How a Business Owners Policy Could Have Saved This Small Business

The estimated reading time for this post is 8 minutes

Jake* is an experienced home remodeling contractor who has a small business employing five others and providing work for several independent subcontractors. His dream is to become a successful real estate investor like those he sees in his suburban region.

In the meantime, he’s had a steady stream of local clients for which he does large home remodeling projects. As a result, Jake generated over $450k in revenue last year, which is pretty average for a small general remodeling contractor in his region.

Because of the size of some of those remodeling jobs, Jake’s work requires a lot of business tools and equipment, including a few pieces machinery costing several thousand dollars each.
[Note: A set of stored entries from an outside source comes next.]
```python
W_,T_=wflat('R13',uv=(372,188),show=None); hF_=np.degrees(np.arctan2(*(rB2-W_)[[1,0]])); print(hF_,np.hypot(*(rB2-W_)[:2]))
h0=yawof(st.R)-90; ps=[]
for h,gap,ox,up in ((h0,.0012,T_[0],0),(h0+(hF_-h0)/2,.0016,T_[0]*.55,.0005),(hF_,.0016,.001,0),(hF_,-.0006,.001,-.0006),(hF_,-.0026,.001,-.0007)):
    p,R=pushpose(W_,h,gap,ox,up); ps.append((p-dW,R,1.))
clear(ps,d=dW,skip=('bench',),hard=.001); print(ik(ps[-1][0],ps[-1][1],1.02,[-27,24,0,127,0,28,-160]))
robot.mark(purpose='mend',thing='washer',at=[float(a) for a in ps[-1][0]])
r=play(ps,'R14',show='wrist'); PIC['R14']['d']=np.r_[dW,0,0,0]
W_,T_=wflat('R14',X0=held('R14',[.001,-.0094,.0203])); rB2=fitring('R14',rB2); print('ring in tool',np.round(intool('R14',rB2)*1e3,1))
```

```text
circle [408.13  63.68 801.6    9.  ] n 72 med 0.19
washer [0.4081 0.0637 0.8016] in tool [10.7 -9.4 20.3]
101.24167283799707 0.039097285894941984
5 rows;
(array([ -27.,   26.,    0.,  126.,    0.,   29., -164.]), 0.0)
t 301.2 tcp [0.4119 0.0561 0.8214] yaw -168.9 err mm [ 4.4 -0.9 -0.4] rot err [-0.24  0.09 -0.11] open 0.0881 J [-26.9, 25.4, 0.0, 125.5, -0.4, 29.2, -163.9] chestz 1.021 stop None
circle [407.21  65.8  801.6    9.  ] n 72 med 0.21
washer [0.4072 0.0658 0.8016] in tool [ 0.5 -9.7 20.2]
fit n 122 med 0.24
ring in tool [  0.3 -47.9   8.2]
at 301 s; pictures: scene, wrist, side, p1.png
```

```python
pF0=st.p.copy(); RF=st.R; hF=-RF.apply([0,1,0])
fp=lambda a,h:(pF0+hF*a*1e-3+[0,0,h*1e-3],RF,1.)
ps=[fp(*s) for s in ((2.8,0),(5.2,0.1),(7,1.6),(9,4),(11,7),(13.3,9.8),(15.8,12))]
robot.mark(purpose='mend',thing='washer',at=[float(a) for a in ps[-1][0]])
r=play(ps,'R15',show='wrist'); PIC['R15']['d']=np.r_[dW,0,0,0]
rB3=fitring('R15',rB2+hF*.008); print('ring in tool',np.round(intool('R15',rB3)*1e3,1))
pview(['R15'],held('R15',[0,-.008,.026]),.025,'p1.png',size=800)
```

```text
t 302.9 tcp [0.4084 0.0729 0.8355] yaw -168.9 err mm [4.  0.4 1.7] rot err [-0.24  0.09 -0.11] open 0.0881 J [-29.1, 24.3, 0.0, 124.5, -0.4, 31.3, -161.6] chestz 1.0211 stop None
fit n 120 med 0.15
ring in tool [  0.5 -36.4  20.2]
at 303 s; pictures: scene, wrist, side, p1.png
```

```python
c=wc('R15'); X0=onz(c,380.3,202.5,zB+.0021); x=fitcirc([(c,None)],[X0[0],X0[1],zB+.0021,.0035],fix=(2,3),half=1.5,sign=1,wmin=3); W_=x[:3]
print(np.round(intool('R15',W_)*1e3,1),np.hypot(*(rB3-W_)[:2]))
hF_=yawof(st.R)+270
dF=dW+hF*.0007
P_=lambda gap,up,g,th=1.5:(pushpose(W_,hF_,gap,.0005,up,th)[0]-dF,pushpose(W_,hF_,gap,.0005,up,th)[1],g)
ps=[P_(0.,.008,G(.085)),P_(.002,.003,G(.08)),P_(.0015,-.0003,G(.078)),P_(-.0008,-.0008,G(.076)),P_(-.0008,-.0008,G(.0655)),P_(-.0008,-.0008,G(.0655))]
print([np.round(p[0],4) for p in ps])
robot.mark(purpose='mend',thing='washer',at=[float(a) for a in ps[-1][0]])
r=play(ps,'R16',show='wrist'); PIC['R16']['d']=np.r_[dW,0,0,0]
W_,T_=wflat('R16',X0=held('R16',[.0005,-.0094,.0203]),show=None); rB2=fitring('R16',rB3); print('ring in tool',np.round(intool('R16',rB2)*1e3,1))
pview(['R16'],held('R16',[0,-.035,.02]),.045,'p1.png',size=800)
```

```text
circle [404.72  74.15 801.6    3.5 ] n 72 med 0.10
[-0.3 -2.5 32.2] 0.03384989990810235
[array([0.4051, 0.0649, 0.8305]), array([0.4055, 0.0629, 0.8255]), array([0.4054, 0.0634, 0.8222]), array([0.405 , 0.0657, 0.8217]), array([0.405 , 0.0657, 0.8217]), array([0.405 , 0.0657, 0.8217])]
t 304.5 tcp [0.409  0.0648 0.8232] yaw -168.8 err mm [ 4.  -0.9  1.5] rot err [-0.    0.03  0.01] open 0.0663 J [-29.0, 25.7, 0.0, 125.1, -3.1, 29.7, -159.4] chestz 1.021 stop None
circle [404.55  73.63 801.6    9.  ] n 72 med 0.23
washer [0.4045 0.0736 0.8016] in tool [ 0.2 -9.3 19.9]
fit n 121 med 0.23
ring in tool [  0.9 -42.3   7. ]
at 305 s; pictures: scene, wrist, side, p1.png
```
He keeps construction materials and inventory as well. During the five years he’s been in business, he’s accumulated about $60K in business personal property.

But, Jake’s not a wealthy REI yet so runs his business lean and mean. He works from an office in his small home, and his employees are virtual, too. That means he has to store his construction tools and equipment elsewhere.

He saves money on a large commercial storage unit by storing his business property on a friend’s nearby farm in an enormous steel frame storage building. He pays a much smaller monthly fee, does repairs for him at cost, and he also can repair his equipment in the space and charge tools there overnight. He picks up what equipment he needs for each project daily and returns it at night.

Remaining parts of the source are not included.